Paul gives Timothy two major answers which make up the two big points of the outline. What will you do when suddenly you gain an enemy who opposes your faith? Are you ready for conflict? Do you know how to respond? The world tells you to fight back, protest, slander back, attack them in social media or in the courts, threaten them with lawsuits. Yet the Bible teaches wisely guarding glorifies God and grows you. Are you ready to respond to attacks and a hateful enemy in a way that honors the Lord and follows Paul’s teaching? Let’s find out.
#1 When opponents HARM you–respond with TRUST, not revenge
Verse 14, “Alexander the coppersmith did me much harm; the Lord will repay him according to his deeds.” Paul reminisces with Timothy and shares a warning concerning this devilish man. But who is Alexander? Alexander is a common name, like Jones or Brown today. But who is this specific Alexander?
Paul devotes almost as many words to Alexander the coppersmith as he does to all the other men combined mentioned in the four previous verses–and for good reason. John Calvin says, “No class of enemies is more dangerous than this.” There are two mentions of an Alexander elsewhere in the New Testament and commentators are divided. Some believe it is the same man here–others believe this Alexander is a new adversary.
In Acts 19:33, Luke mentions an Alexander in connection with the Ephesian riot instigated by Demetrius the silversmith. The crowd in Ephesus was out of control when the Jews tried to put forth a man named Alexander as their spokesman. It seems the Jews wanted to disassociate themselves from the Christians. However, as soon as this Alexander tried to speak, the mob recognized him as a Jew and howled him down. If he’s the same Alexander referred to in 1 Timothy, then this Alexander was a metalworker, a smithy by trade. Perhaps that is why the Ephesian Jews chose him to be their spokesman–they thought a fellow member of the idol making guild would be heard.
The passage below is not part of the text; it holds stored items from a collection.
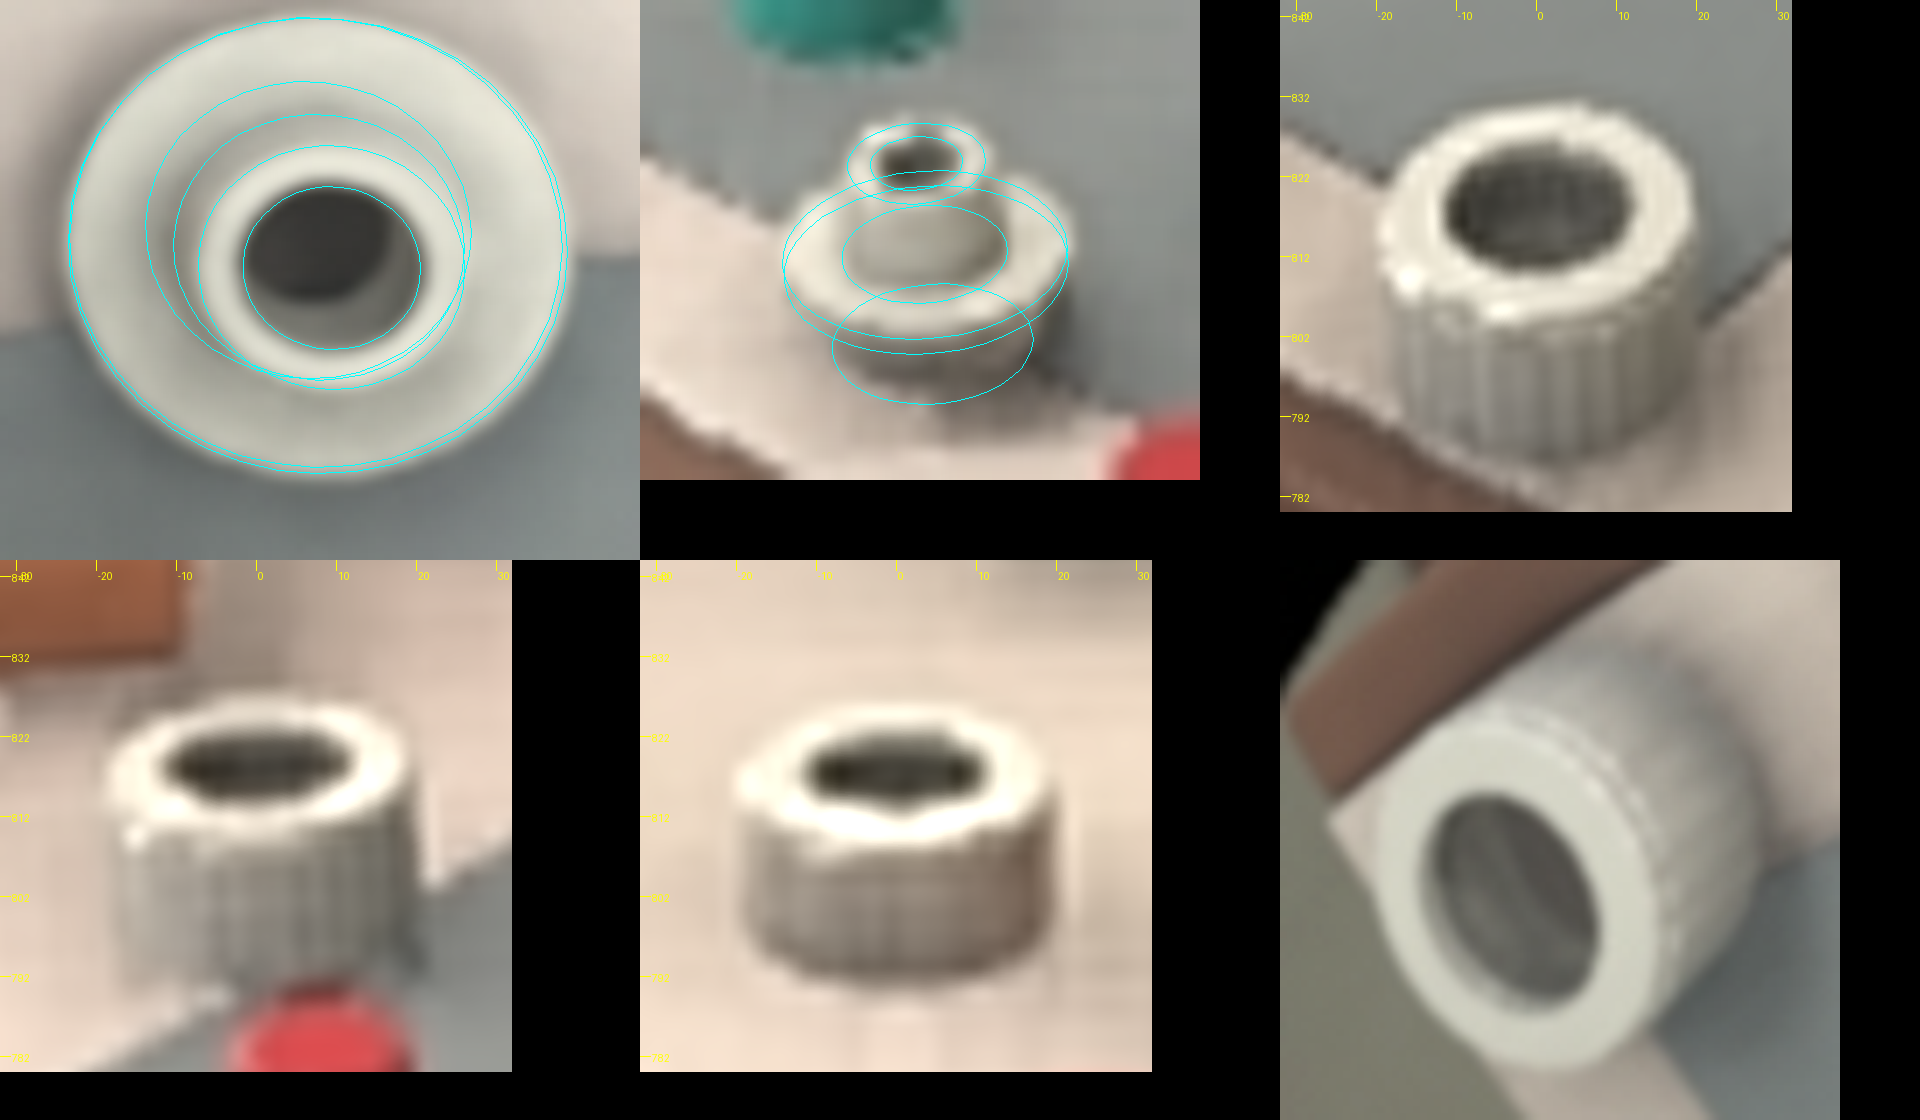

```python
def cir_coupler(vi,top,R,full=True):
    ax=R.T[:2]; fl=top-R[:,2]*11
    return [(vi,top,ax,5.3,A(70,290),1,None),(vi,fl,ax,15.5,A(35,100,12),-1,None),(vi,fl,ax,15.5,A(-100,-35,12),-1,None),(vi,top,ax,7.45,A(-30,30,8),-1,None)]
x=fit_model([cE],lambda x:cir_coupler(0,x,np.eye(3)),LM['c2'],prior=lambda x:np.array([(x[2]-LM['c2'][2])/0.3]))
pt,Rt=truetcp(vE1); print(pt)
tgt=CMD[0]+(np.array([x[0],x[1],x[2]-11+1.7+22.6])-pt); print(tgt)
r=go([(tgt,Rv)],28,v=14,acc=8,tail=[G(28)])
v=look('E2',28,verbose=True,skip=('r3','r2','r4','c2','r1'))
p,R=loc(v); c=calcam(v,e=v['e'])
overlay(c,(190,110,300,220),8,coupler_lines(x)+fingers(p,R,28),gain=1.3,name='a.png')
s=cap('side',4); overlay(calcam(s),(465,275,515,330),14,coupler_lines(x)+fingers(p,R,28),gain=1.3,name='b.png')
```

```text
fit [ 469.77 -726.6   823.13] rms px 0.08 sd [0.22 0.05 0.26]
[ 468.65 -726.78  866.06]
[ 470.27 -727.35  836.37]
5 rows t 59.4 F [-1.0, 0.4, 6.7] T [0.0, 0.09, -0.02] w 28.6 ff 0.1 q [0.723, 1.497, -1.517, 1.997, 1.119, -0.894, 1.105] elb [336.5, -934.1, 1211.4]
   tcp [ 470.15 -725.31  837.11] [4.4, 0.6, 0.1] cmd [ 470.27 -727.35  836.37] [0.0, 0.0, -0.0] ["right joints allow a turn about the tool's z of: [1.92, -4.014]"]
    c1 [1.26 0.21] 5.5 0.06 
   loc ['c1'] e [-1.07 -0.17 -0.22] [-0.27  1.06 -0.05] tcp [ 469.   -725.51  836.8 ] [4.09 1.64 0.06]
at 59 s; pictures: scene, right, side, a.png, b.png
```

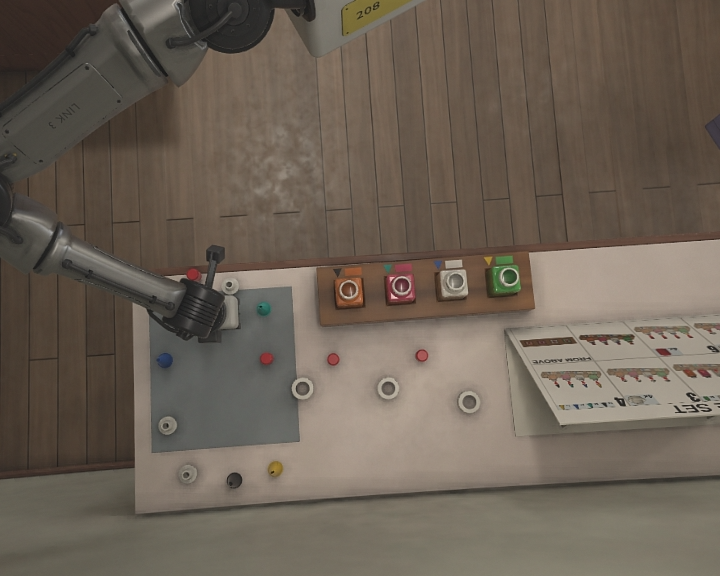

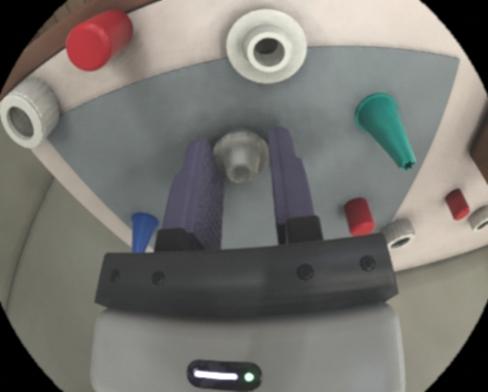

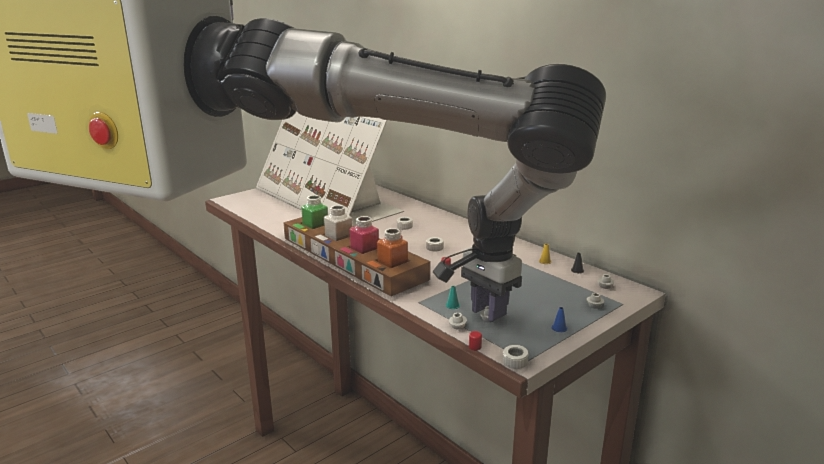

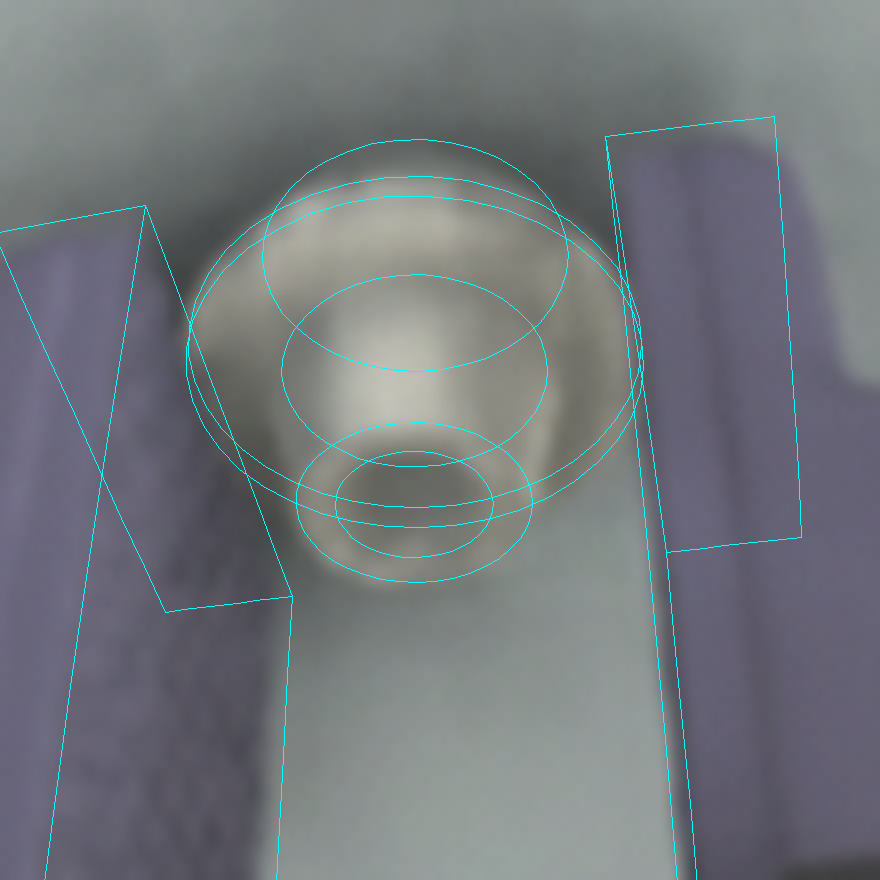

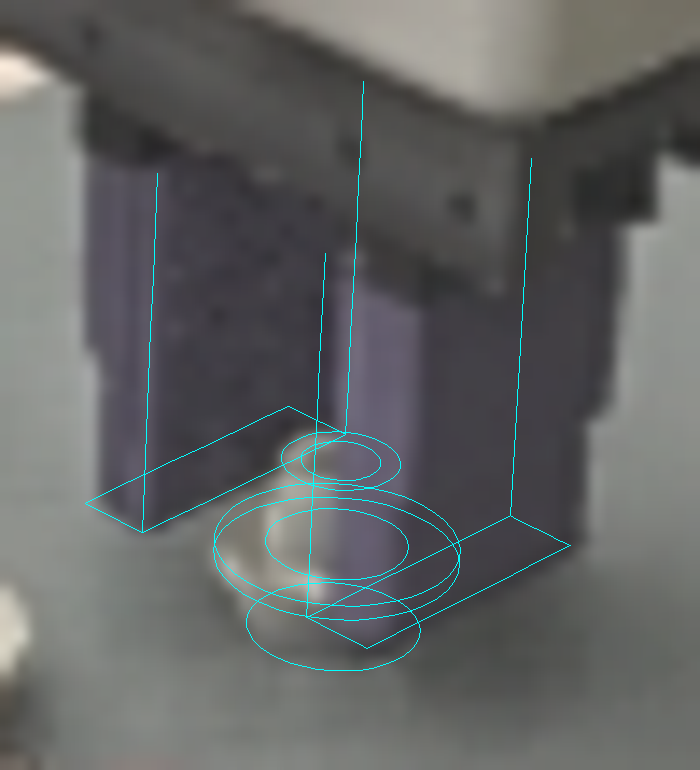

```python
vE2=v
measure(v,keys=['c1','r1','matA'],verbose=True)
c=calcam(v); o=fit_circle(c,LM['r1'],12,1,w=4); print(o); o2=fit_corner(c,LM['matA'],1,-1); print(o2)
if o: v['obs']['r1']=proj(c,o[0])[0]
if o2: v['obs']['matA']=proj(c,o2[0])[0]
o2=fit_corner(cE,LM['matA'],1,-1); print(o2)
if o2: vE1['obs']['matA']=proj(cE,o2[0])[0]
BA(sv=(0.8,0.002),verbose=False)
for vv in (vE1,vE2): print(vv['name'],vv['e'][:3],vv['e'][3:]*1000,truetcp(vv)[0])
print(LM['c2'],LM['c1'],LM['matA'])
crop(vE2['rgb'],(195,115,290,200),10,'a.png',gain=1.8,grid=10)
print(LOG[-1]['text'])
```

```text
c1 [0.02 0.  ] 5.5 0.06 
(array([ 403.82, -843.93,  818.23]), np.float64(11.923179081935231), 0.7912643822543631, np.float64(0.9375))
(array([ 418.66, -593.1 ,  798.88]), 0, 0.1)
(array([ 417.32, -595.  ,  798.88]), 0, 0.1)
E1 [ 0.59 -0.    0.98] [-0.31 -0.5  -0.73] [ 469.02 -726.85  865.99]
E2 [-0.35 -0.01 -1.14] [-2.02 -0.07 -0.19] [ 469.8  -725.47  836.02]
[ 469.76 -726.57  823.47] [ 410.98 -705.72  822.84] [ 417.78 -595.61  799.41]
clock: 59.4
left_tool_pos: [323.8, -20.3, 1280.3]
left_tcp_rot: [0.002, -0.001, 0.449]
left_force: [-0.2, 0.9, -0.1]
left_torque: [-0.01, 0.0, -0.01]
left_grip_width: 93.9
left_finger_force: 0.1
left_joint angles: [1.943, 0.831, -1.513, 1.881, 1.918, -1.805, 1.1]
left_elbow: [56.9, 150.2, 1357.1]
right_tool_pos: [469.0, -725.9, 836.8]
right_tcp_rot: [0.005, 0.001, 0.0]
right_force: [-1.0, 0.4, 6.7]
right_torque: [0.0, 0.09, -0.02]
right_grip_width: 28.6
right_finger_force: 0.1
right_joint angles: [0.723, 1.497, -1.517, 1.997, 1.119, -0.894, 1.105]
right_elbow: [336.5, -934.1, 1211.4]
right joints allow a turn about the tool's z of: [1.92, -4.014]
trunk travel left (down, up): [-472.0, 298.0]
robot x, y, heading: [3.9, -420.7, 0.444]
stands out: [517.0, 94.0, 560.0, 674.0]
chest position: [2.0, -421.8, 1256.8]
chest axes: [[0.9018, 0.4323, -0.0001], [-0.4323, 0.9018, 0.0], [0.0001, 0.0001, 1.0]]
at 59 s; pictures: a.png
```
Paul’s Alexander (verse 14) could also be the one mentioned in 1 Timothy 1:20. He may have been the man the apostle excommunicated along with Hymenaeus who, as Paul says, he handed over to Satan, so that they will be taught not to blaspheme.
Speculate with me–we’re not certain, though it seems unlikely the Alexander described here would have risked his life to defend Paul in a riot in Acts 19. From the context of 2 Timothy 4, it seems this Alexander was living in Rome. It does stand to reason, it was especially in Rome–this 2 Timothy 4 Alexander was able to oppose Paul, who was also in that city in Rome. And if that inference is correct, this Alexander opposing Paul at the end of his life is probably not identified with the Alexander mentioned in 1 Timothy 1:20, nor with the one in Acts 19, for both those Alexanders lived in the Ephesus region.
The present Alexander, who is a threat to Timothy, is probably a different person–because he did most of his damage against Paul in Rome, not Ephesus. It’s uncertain. Paul identifies Alexander as the coppersmith, so he is a metal-worker. That may mean Alexander was an idol-maker who fiercely resented the apostle, since true faith turns people from idols. As a result, Alexander pushed back.
Verse 14 clearly asserts that Alexander himself did Paul much harm. He was intentional–this is purposeful hurt. What harm did Alexander do? In this context, with Paul in the midst of a Roman imprisonment and trial, it is highly probable that Alexander was an accuser or a witness for the prosecution. The text doesn’t tell you explicitly how this evil man expressed his wicked nature in opposition to Paul. But verse 14 describes deeds done against Paul and verse 15 describes words said against Paul. This opponent attacked Paul with speech and behavior.
It seems this Alexander helped bring about an adverse court decision against Paul, though at this time it’s uncertain exactly where the court case against the apostle stands? It’s most probable Paul knows he’s lost the court case, though the sentencing may or may not have been pronounced. Paul is certain it will be death and Paul knows he does have some time remaining, though it’s also uncertain how much time the apostle has before he’s executed. But this Alexander played a big part against Paul.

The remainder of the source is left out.